## Probability Seminar

Consider a statistical physical model on the $d$-regular infinite tree $T_{d}$ described by a set of interactions $\Phi$. Let $\{G_{n}\}$ be a sequence of finite graphs with vertex sets $V_n$ that locally converge to $T_{d}$. From $\Phi$ one can construct a sequence of corresponding models on the graphs $G_n$. Let $\{\mu_n\}$ be the resulting Gibbs measures. Here we assume that $\{\mu_{n}\}$ converges to some limiting Gibbs measure $\mu$ on $T_{d}$ in the local weak$^*$ sense.
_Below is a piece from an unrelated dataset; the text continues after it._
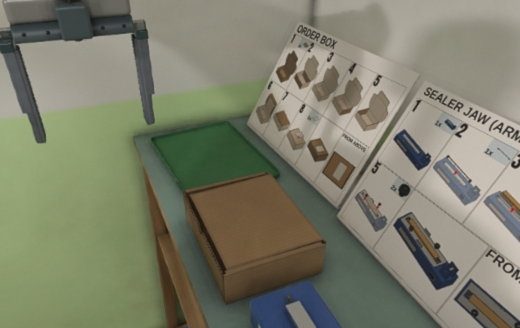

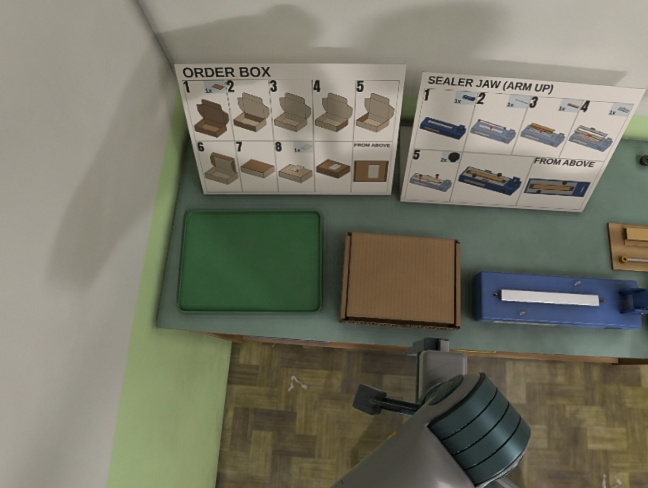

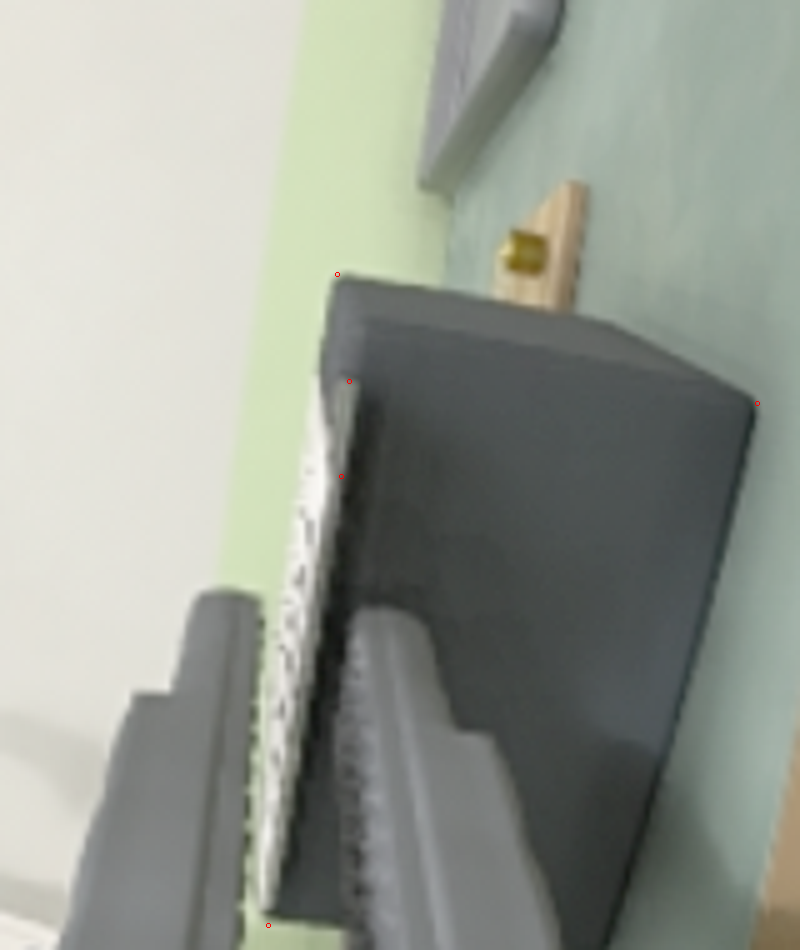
We show that the limit supremum of $|V_n|^{-1}H(\mu_n)$ is bounded above by the percolative entropy $H_{perc}(\mu)$, a function of $\mu$ itself, and that $|V_n|^{-1}H(\mu_n)$ actually converges to $H_{perc}(\mu)$ in case $\Phi$ exhibits strong spatial mixing on $T_d$. When it is known to exist, the limit of $|V_n|^{-1}H(\mu_n)$ is most commonly shown to be given by the Bethe ansatz. Percolative entropy gives a different formula, and we do not know how to connect it to the Bethe ansatz directly.